En sus primeros meses como presidenta, Claudia Sheinbaum ha perseverado en el camino marcado por su predecesor, pero ha ido mostrando diferencias significativas. Primero que nada, por personalidad, historia y formación, es lo más distante al viejo priismo que los mexicanos hemos conocido. Mientras que sus predecesores panistas siguieron rindiendo pleitesía a las formas del viejo sistema, ella le ha imprimido su propio estilo desde el primer día, comenzando por la reverencia a su predecesor, algo desconocido en la historia política previa. En segundo lugar, a diferencia de AMLO, ella no sólo comprende la importancia del crecimiento económico para atacar la pobreza y la desigualdad, dos valores centrales de su proyecto, sino que está empeñada en encontrar la forma de acelerarlo. Su estrategia para lograrlo (presupuestaria, retórica e institucional) puede contradecir ese propósito, pero me parece que no hay la menor duda de su convicción al respecto, como, además, ilustra su dedicación a lidiar con Trump. En tercer lugar, su estrategia de seguridad reconoce de facto no sólo el enorme déficit que le dejó su predecesor, sino el brutal costo que tuvieron los famosos abrazos, que acabaron siendo un incentivo para la consolidación del crimen organizado en diversas regiones del país y sectores de la economía. Finalmente, ha sido explícita en su convicción de que el gobierno tiene la responsabilidad de no sólo conducir el desarrollo del país, sino regularlo y ser el factor central en ese proceso a través de las empresas públicas. O sea, la suya es una izquierda de convicción, no de conveniencia como la de su predecesor.

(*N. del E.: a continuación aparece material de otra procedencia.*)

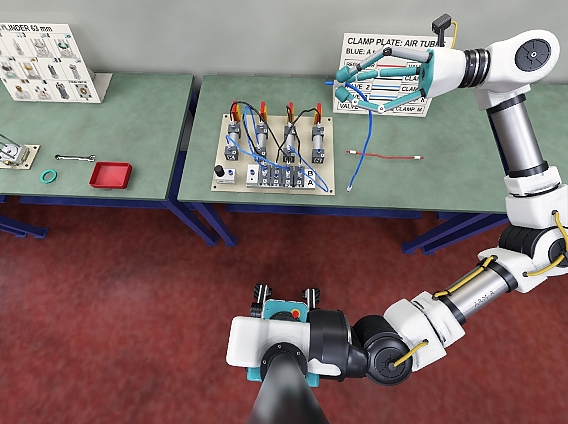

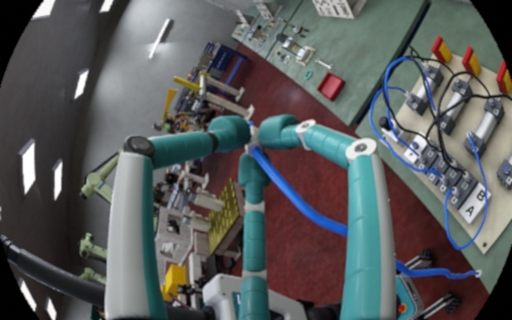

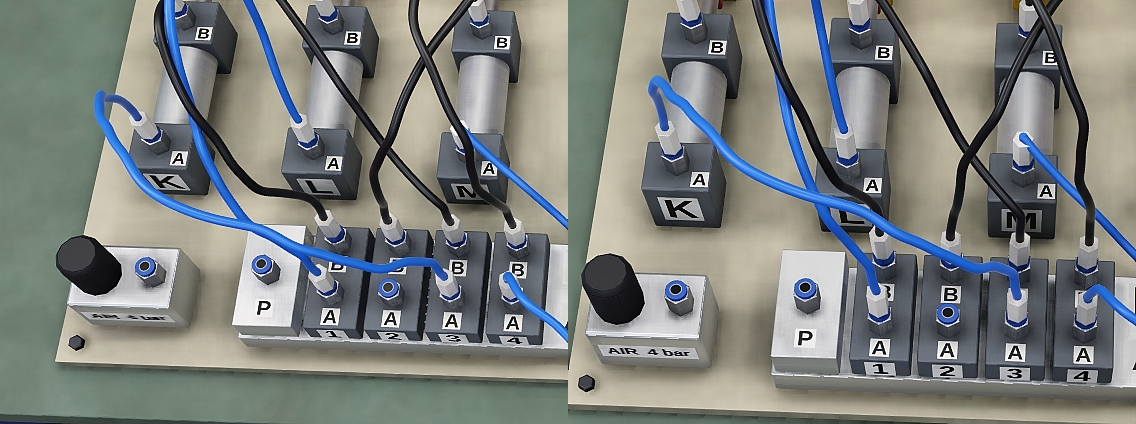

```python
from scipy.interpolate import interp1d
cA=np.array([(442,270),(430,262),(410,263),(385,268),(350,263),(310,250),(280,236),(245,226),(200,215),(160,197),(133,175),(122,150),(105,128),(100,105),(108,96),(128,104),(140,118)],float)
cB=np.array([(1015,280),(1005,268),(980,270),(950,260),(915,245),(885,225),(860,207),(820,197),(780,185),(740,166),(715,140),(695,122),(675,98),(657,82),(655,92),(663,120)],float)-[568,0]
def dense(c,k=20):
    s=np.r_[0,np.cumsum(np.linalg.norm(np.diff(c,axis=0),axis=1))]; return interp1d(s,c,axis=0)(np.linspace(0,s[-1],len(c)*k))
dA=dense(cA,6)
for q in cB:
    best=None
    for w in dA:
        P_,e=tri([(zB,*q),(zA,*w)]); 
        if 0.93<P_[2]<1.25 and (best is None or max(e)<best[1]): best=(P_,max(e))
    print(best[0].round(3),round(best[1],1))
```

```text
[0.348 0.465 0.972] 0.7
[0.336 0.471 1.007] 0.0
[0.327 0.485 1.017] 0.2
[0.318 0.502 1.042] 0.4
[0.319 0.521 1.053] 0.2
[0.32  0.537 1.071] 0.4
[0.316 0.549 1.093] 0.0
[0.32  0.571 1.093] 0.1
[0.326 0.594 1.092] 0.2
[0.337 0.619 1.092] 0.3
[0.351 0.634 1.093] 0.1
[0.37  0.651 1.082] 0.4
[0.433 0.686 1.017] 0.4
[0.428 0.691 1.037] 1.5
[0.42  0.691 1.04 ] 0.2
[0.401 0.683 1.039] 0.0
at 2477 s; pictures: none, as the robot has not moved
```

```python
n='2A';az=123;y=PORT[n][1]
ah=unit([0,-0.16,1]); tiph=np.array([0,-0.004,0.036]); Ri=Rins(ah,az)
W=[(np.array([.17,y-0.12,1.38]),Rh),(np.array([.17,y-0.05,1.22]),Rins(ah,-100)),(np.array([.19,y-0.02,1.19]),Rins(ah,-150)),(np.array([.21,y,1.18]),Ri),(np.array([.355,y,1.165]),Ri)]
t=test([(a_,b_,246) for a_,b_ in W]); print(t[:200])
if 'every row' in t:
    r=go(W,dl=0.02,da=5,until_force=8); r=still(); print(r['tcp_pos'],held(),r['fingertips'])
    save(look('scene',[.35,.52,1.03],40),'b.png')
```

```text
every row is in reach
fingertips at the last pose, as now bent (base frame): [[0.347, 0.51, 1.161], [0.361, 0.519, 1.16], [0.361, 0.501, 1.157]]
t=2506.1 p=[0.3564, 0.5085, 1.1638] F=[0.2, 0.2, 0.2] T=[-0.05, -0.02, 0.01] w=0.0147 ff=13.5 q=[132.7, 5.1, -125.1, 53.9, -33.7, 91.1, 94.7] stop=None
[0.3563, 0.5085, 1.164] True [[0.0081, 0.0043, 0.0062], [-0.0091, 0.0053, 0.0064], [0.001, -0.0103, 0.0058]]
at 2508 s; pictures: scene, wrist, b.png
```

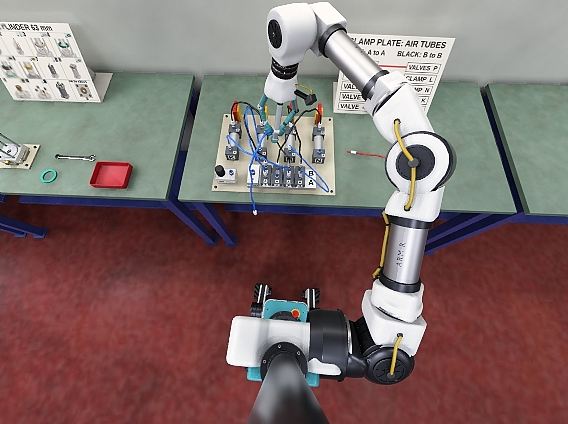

Claramente, no son visiones irreconciliables, pero sí muy distintas. Ambas privilegian al gobierno sobre el mercado y a las empresas públicas sobre la inversión privada. También, ambas comparten un dejo antigringo, independientemente de que, en su lado racional, reconozcan la necesidad (o inevitabilidad) de preservar tanto el arreglo comercial con Norteamérica como una relación funcional con los estadounidenses. Paradójicamente, en muchos sentidos, ambos asumen mucho del carácter tradicional del mexicano.

Román Revueltas lo argumenta sin desperdicio: "A México no le termina de gustar Occidente. Tampoco le encanta la modernidad. Se solaza, eso sí, en la permanente evocación de un pasado mítico, local de necesidad y obligadamente autóctono". Revueltas plantea el dilema central que enfrenta el país desde una perspectiva antropológica: "El trasnochado victimismo de nuestra gente, inculcado tempranamente en las escuelas y aderezado del correspondiente resentimiento, ha hecho que florezca un extraño repudio a nuestros vecinos del norte".

AMLO navegó sin comprometerse; ahora, en la era de Trump, México está teniendo que definirse de manera cabal: hacia el futuro o hacia el pasado. La presidenta tendrá que optar.